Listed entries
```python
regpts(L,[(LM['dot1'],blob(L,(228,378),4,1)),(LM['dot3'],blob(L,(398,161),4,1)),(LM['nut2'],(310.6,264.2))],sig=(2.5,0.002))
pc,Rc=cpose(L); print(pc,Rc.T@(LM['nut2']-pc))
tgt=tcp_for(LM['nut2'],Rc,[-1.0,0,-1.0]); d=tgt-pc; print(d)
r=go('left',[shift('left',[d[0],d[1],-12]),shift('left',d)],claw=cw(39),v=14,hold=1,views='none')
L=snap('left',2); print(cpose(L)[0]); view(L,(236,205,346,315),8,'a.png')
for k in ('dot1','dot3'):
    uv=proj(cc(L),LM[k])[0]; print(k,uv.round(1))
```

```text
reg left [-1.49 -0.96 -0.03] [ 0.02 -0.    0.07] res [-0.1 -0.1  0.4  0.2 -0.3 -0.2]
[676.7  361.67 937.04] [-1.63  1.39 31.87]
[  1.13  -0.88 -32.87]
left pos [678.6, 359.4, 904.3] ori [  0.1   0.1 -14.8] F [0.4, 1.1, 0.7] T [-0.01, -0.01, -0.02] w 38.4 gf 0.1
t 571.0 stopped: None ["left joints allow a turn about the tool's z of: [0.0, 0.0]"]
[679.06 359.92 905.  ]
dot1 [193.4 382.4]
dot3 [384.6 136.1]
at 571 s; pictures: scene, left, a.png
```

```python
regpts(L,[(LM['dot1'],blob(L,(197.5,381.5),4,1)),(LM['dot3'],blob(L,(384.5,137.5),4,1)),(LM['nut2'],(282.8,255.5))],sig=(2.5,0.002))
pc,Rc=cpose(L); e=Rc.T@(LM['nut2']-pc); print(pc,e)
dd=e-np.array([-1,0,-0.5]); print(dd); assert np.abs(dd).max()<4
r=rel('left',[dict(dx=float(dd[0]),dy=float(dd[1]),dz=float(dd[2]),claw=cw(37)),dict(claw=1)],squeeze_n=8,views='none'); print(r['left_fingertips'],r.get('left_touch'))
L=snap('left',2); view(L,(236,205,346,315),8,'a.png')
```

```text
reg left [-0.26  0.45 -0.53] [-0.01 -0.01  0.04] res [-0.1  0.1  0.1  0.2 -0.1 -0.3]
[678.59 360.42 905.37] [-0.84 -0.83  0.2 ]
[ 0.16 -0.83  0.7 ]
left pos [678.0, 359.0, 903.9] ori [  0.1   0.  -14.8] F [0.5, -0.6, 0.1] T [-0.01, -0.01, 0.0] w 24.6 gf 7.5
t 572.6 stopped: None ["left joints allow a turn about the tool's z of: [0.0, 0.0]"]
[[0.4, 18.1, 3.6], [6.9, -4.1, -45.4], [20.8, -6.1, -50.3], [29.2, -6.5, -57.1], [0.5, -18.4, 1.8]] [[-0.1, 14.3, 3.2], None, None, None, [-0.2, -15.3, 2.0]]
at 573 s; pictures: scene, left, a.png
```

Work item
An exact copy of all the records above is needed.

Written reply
```python
regpts(L,[(LM['dot1'],blob(L,(228,378),4,1)),(LM['dot3'],blob(L,(398,161),4,1)),(LM['nut2'],(310.6,264.2))],sig=(2.5,0.002))
pc,Rc=cpose(L); print(pc,Rc.T@(LM['nut2']-pc))
tgt=tcp_for(LM['nut2'],Rc,[-1.0,0,-1.0]); d=tgt-pc; print(d)
r=go('left',[shift('left',[d[0],d[1],-12]),shift('left',d)],claw=cw(39),v=14,hold=1,views='none')
L=snap('left',2); print(cpose(L)[0]); view(L,(236,205,346,315),8,'a.png')
for k in ('dot1','dot3'):
    uv=proj(cc(L),LM[k])[0]; print(k,uv.round(1))
```

```text
reg left [-1.49 -0.96 -0.03] [ 0.02 -0.    0.07] res [-0.1 -0.1  0.4  0.2 -0.3 -0.2]
[676.7  361.67 937.04] [-1.63  1.39 31.87]
[  1.13  -0.88 -32.87]
left pos [678.6, 359.4, 904.3] ori [  0.1   0.1 -14.8] F [0.4, 1.1, 0.7] T [-0.01, -0.01, -0.02] w 38.4 gf 0.1
t 571.0 stopped: None ["left joints allow a turn about the tool's z of: [0.0, 0.0]"]
[679.06 359.92 905.  ]
dot1 [193.4 382.4]
dot3 [384.6 136.1]
at 571 s; pictures: scene, left, a.png
```

```python
regpts(L,[(LM['dot1'],blob(L,(197.5,381.5),4,1)),(LM['dot3'],blob(L,(384.5,137.5),4,1)),(LM['nut2'],(282.8,255.5))],sig=(2.5,0.002))
pc,Rc=cpose(L); e=Rc.T@(LM['nut2']-pc); print(pc,e)
dd=e-np.array([-1,0,-0.5]); print(dd); assert np.abs(dd).max()<4
r=rel('left',[dict(dx=float(dd[0]),dy=float(dd[1]),dz=float(dd[2]),claw=cw(37)),dict(claw=1)],squeeze_n=8,views='none'); print(r['left_fingertips'],r.get('left_touch'))
L=snap('left',2); view(L,(236,205,346,315),8,'a.png')
```

```text
reg left [-0.26  0.45 -0.53] [-0.01 -0.01  0.04] res [-0.1  0.1  0.1  0.2 -0.1 -0.3]
[678.59 360.42 905.37] [-0.84 -0.83  0.2 ]
[ 0.16 -0.83  0.7 ]
left pos [678.0, 359.0, 903.9] ori [  0.1   0.  -14.8] F [0.5, -0.6, 0.1] T [-0.01, -0.01, 0.0] w 24.6 gf 7.5
t 572.6 stopped: None ["left joints allow a turn about the tool's z of: [0.0, 0.0]"]
[[0.4, 18.1, 3.6], [6.9, -4.1, -45.4], [20.8, -6.1, -50.3], [29.2, -6.5, -57.1], [0.5, -18.4, 1.8]] [[-0.1, 14.3, 3.2], None, None, None, [-0.2, -15.3, 2.0]]
at 573 s; pictures: scene, left, a.png
```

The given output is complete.